FOR IMMEDIATE RELEASE
July 8, 2012
Fire season has started in Washington State
Fire risk rises significantly as cold-wet spring turns to hot summer
OLYMPIA – Despite the cold and wet start to summer, the Washington State Department of Natural Resources (DNR) is warning that hot, dry weather and threat of thunderstorms have brought on Washington’s fire season. In 2011, 90 percent of fires were human-caused.
Much of eastern Washington is experiencing hot, dry weather conditions and is under a Red Flag Warning. Abundant lightning is expected late this afternoon in both western and eastern Washington, continuing through Monday evening. Increased lighting risk mixed with dry fuels can lead to multiple fire starts and catastrophic wildfire.

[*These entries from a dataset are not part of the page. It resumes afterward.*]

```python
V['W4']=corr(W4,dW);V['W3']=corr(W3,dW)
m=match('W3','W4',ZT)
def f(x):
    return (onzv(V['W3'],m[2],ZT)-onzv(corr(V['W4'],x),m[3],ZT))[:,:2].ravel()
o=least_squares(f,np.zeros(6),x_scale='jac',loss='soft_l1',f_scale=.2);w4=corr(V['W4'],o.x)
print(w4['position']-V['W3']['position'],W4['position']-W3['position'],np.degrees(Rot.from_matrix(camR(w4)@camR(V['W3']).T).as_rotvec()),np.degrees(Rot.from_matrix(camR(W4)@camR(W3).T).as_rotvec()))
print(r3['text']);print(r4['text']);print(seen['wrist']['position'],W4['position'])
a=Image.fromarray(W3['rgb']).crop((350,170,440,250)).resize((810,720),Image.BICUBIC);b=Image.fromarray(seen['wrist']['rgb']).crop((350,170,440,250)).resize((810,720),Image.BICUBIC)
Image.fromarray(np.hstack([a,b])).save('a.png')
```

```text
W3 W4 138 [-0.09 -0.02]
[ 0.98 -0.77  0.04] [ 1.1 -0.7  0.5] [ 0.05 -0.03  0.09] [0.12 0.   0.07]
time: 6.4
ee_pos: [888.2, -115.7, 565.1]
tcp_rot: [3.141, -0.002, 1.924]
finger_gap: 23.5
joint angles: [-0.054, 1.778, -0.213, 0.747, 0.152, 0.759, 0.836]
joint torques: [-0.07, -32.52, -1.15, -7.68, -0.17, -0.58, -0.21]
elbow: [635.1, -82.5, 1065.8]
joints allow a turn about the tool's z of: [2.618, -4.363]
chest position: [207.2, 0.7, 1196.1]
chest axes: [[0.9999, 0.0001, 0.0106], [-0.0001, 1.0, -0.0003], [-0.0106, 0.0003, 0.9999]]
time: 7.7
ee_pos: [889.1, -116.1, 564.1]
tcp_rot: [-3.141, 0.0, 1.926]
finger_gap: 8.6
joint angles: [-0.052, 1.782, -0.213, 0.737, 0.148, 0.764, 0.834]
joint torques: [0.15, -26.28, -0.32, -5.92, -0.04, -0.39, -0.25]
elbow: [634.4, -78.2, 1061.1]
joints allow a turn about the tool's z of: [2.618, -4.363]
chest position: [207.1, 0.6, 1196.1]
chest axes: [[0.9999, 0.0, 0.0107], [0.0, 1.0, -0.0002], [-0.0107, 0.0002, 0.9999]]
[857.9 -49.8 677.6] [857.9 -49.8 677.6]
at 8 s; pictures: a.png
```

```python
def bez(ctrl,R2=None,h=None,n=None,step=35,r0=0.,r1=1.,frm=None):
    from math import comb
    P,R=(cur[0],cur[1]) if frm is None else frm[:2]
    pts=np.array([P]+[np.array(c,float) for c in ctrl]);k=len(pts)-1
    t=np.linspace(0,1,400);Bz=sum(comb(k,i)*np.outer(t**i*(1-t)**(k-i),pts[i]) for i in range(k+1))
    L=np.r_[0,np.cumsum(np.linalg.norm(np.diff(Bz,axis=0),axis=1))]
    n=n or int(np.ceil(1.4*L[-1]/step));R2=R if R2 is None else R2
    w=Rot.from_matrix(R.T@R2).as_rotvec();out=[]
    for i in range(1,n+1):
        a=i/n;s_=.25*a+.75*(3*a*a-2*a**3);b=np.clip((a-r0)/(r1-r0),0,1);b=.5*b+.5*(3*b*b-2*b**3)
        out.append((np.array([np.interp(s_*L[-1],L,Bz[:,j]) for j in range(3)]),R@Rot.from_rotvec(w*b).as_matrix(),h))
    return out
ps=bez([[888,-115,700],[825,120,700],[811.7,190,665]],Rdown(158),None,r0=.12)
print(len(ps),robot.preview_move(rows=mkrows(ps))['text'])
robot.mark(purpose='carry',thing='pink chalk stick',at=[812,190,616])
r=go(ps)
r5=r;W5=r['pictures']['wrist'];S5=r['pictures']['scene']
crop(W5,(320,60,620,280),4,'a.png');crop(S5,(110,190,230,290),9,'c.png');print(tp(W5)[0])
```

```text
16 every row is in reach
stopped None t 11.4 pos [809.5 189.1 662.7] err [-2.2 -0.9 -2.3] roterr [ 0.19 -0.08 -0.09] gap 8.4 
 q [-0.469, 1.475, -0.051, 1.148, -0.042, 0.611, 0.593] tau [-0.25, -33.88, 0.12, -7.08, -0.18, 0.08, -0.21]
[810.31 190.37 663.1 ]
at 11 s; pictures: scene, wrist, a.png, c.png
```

DNR fire crews are prepared and ready to respond to reported fires. Helicopters are available and engine crews have been pre-positioned for quick response. DNR’s goal and focus is on keeping fires less than ten acres, which greatly reduces the risk and cost of large uncontrolled fires.
Fires currently burning
- Navarre Fire (Wenatchee-Okanogan Forest): 675 acres. Weather conditions continue to be hot and dry with predictions for temperatures to reach triple digits this afternoon. Motorists traveling on US Highway 97A need to use caution as aircraft dip water from the Columbia River. DNR is asking people to not park along the highway or impede firefighting apparatus working in the area.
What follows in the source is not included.